Борьбу Толстого, связанную с этими проблемами, мы могли бы воспринимать просто как его личное дело. Но если рассмотреть пресловутый кожаный диван семьи Толстых и его случайное смертное ложе в более широком контексте культурной истории России XIX века, мы получим более полное представление о переломе в жизни писателя. Он был фактически единственным среди своих пишущих современников поборником традиционной семьи и продолжения рода, что отчасти можно объяснить его классовой принадлежностью и биографией. В отличие от, например, Тургенева и Гончарова (также принадлежавших к мелкопоместному дворянству), Толстой женился на женщине своего класса и имел традиционную помещичью семью и много детей. Достоевский, отнюдь не отвергая такого типа семьи, охотно представлял отношения между биологическими родителями и детьми в негативном свете. Вместо биологической семьи (в мире его романов отягощенной многочисленными проблемами) он предлагал положительные образцы альтернативной формы семейных отношений, которую называл «случайным семейством»[71].
Эдвард Саид назвал модернизм «переходом от несостоятельной идеи или возможности родственных отношений к своего рода компенсаторному порядку, <…> предлагающему мужчинам и женщинам новую форму отношений», то есть отныне люди были связаны узами, коренившимися не в природе, а в культуре[72]. В этом смысле в альтернативной форме сообщества, предложенной Достоевским, проявляется его склонность к модернизму. У Толстого все было по — другому, однако репрезентация тела и угрозы единству тела со стороны современности делают его важным предшественником модернистского подхода.
Если рассмотреть возрастающее неприятие секса и семьи Толстым в более широком контексте русских утопических идеологий, впервые сформулированных в 1860–е гг., мы можем заключить, что в конечном итоге его захлестнуло волной утопий, стремившихся преодолеть и природу, и историю. Несмотря на недоверие к позитивистской науке, он, безусловно, соблазнился методами ученого, проникающего в тело, анатомирующего его. Именно этому подходу обязан некоторыми своими риторическими стратегиями — как впоследствии символисты, также отвергавшие позитивизм и осыпавшие его бранью. Однако, в отличие от новых людей 1860–х, 1890–х и начала 1900–х гг., Толстой использовал анатомирование и вивисекцию либо как карательную меру, либо для достижения устрашающего эффекта, а не для создания бессмертного тела. Начиная с 1860–х гг. целью радикальных утопистов было возрождение себя и создание «нового мира»; целью наиболее радикальных из них — в особенности Николая Федорова — стала трансформация тела, в том числе коллективного. В борьбе Толстого с природой акцент всегда ставился на нравственной жизни: Позднышев риторически уничтожает природу, утверждая, что половая страсть, в отличие от голода, противоестественна. В доказательство он приводит чувство стыда и страха перед сексом, особенно у детей и невинных девушек. Каковы бы ни были причины, побулившие Толстого написать «Крейцерову сонату», именно с этой повести в России рубежа веков начинается обсуждение «полового вопроса». Выбор в пользу сексуального воздержания, предлагаемый в повести, стал одним из ключевых пунктов дискуссии.

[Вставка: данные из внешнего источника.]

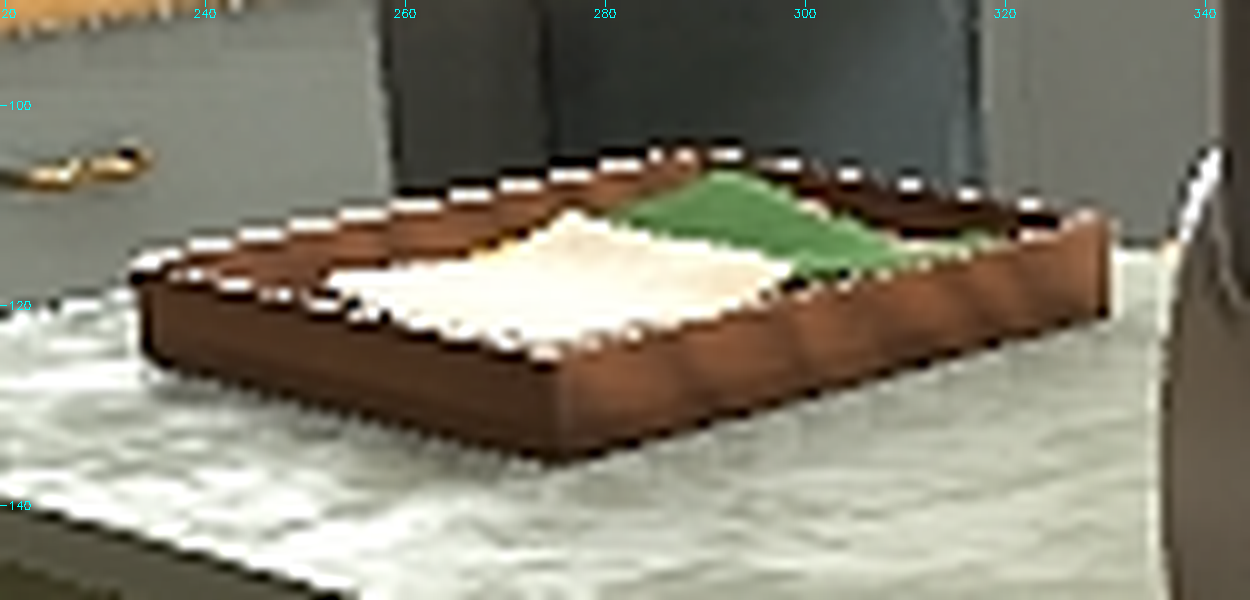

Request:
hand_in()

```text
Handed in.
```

В отличие от большинства писателей, обсуждаемых в этой книге, Толстой отрицал загробную жизнь и проекты преображения жизни; однако его видение конца в некоторых поздних произведениях имеет апокалиптические коннотации. И что самое важное, он разделял идеал антипрокреативного целомудрия Владимира Соловьева и его последователей — с той существенной разницей, что сам был экстремистом от пуританства. Толстой прилагал апокалиптическое понятие целомудрия к этой жизни, обращаясь к нему как к «историческому» идеалу. Если в этом ключе внимательно посмотреть на утопический проект Соловьева, можно заметить, что там тоже проповедуется воздержание в этой жизни — как стратегия победы над властью природы и замещения ее искусственной андрогинией, совмещающей оба пола. Явная двойственность воззрений Соловьева в том, что касается смысла пола (присущая и Толстому), отчасти возникла из страха, навязанного ему современной психопатологией.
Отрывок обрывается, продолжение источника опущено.